Introduction

Welcome back to the fifth lesson of Realistic Lighting with the Phong Model! We've built a comprehensive lighting system that brings surfaces to life with ambient illumination, directional diffuse shading, and dynamic specular highlights. Our cube now exhibits convincing material properties that respond realistically to both light sources and camera movement. However, our surfaces still appear as uniform colors, lacking the rich detail and visual complexity we see in real-world materials. In this lesson, we'll bridge the gap between lighting and texturing by learning how to apply our Phong lighting calculations to textured materials. Instead of lighting solid colors, we'll illuminate detailed surface patterns, creating objects that combine the visual richness of textures with the three-dimensional realism of proper lighting. This integration represents a crucial step toward photorealistic rendering, where surface detail and lighting work together to create compelling visual experiences.

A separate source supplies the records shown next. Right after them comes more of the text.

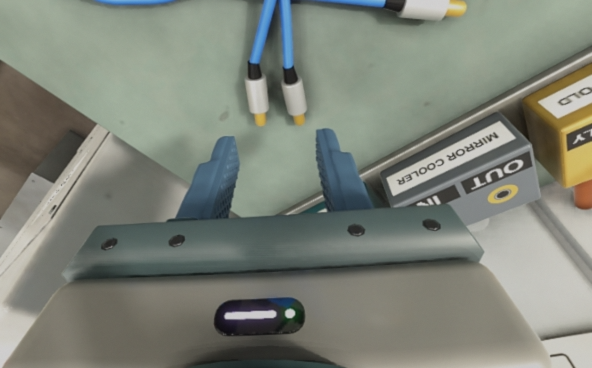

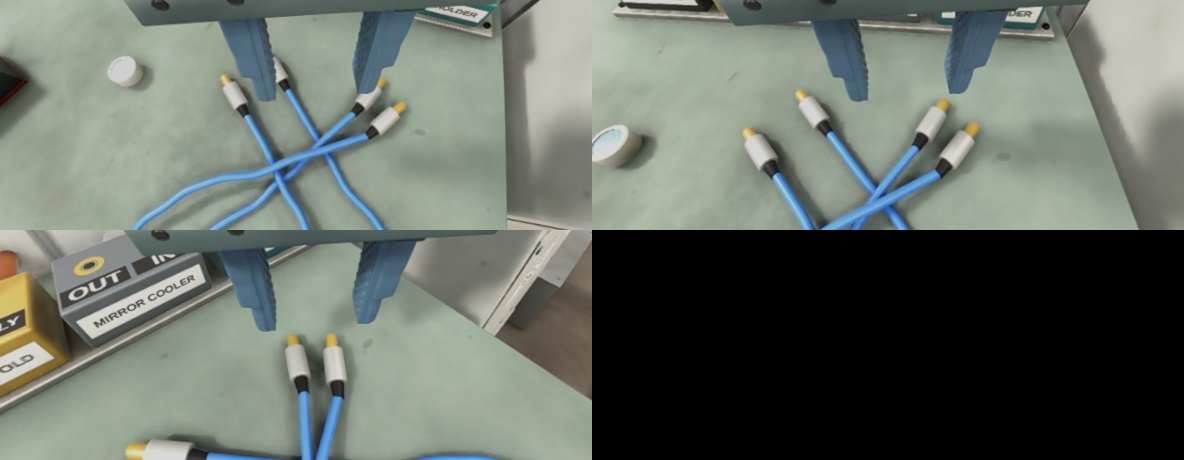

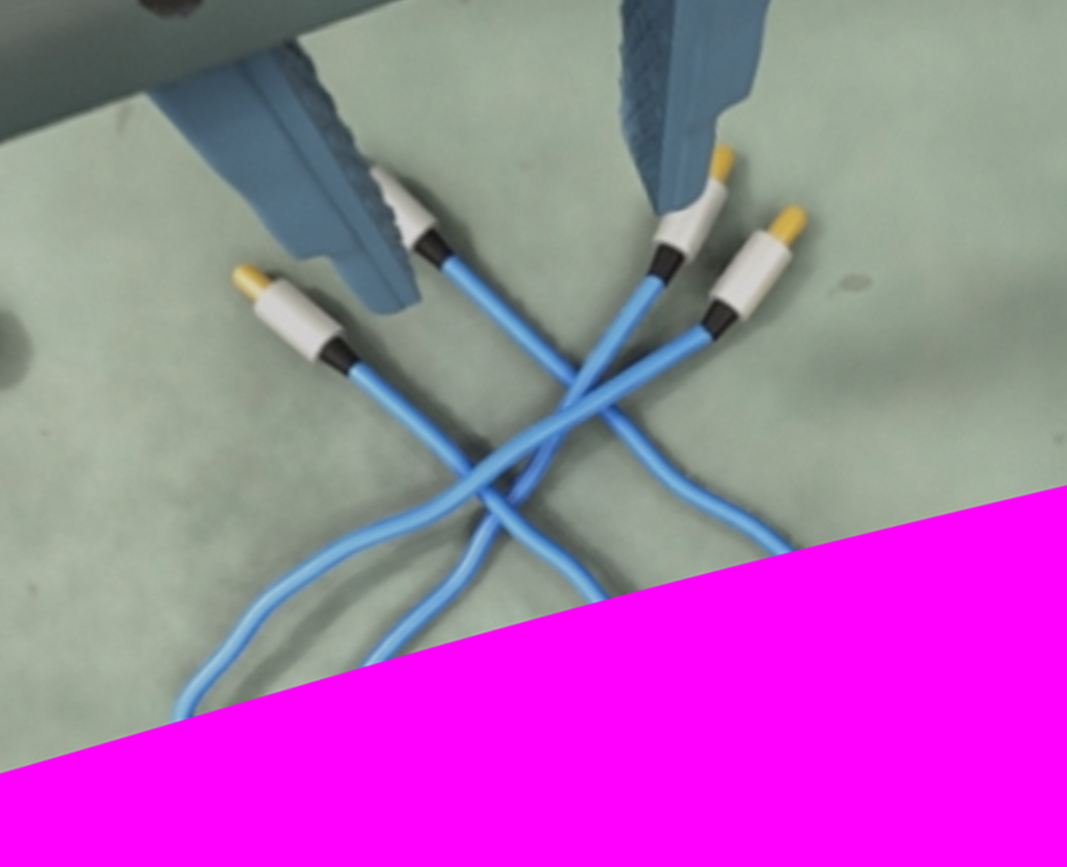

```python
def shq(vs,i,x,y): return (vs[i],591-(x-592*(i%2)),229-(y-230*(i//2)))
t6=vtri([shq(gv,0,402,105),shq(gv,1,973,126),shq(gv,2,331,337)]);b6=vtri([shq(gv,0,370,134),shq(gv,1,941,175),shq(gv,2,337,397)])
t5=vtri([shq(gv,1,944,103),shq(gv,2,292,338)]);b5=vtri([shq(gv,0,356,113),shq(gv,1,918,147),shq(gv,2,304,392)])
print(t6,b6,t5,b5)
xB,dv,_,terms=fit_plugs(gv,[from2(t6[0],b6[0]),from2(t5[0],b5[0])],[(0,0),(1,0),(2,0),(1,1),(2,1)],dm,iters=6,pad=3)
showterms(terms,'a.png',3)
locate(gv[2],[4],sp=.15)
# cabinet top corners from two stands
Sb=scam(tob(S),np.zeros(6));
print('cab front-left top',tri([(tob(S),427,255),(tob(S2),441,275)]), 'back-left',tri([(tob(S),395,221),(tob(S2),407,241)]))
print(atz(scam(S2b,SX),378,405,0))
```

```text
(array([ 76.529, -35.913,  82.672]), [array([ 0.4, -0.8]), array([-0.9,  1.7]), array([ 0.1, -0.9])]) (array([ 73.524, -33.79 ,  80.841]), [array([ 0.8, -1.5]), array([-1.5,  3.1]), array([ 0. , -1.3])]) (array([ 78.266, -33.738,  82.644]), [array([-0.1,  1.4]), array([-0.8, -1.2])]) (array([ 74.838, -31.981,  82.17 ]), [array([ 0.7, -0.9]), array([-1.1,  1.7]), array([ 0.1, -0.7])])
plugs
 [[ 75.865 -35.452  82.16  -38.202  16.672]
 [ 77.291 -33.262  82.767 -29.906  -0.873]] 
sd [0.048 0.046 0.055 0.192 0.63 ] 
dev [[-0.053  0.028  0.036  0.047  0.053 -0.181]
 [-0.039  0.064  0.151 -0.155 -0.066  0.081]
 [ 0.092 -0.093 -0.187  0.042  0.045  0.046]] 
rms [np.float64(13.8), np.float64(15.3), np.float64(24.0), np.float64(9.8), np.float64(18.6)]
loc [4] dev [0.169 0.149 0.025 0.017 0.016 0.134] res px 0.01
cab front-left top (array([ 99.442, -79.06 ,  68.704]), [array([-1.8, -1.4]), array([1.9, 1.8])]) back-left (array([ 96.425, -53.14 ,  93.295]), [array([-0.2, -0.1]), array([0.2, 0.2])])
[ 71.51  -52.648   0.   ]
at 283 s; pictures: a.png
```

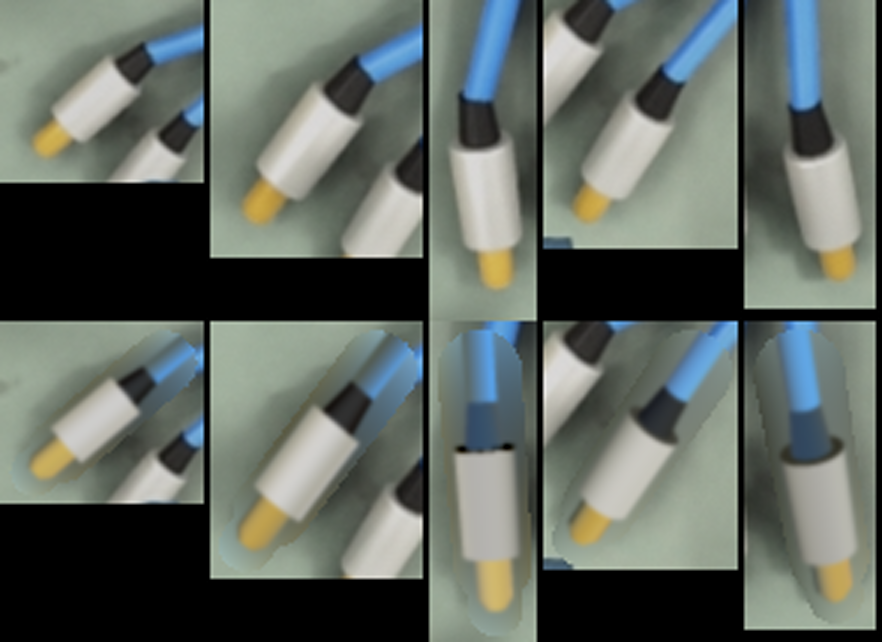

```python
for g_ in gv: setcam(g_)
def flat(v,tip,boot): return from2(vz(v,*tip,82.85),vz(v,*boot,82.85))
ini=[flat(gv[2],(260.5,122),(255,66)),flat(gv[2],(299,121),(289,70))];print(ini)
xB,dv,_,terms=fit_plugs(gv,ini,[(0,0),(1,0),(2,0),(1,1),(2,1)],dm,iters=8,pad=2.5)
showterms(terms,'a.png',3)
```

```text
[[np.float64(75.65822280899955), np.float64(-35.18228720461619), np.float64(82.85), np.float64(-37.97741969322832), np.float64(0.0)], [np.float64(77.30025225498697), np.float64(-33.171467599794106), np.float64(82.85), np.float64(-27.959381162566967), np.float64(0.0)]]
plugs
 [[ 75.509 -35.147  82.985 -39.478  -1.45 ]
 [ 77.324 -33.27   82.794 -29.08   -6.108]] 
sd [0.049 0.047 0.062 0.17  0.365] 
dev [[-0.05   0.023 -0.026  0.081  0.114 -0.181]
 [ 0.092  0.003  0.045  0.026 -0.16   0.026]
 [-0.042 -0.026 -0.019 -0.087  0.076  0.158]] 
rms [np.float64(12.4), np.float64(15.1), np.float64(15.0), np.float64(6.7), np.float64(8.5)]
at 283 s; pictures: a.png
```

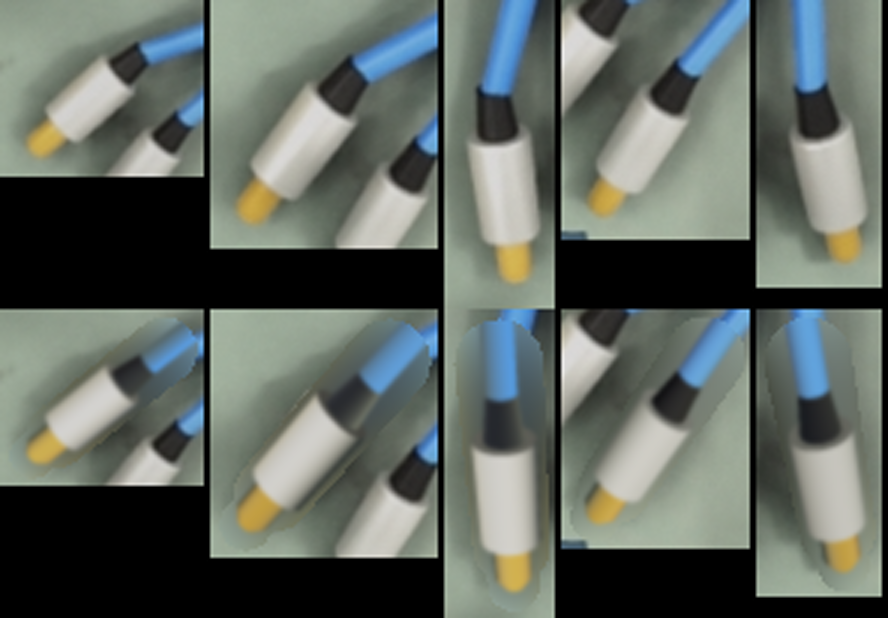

Understanding Material Colors vs Lighting

The key insight in combining textures with lighting lies in understanding the distinction between material color and lighting calculations. In our previous lessons, we used fixed colors like vColor as the base material that received lighting. Now, textures provide spatially varying material colors that change across the surface, giving us different base colors at each pixel location. The lighting calculations themselves remain unchanged: we still compute ambient, diffuse, and specular components using the same mathematical relationships. However, instead of multiplying a uniform color by our lighting factors, we multiply the texture color sampled at each fragment's UV coordinates. This approach creates surfaces where lighting reveals texture details naturally: highlights accentuate texture features, shadows hide them, and the overall three-dimensional form emerges through the interaction of surface detail and illumination. The texture essentially becomes our material's diffuse color, providing the base appearance that lighting then enhances with depth and realism.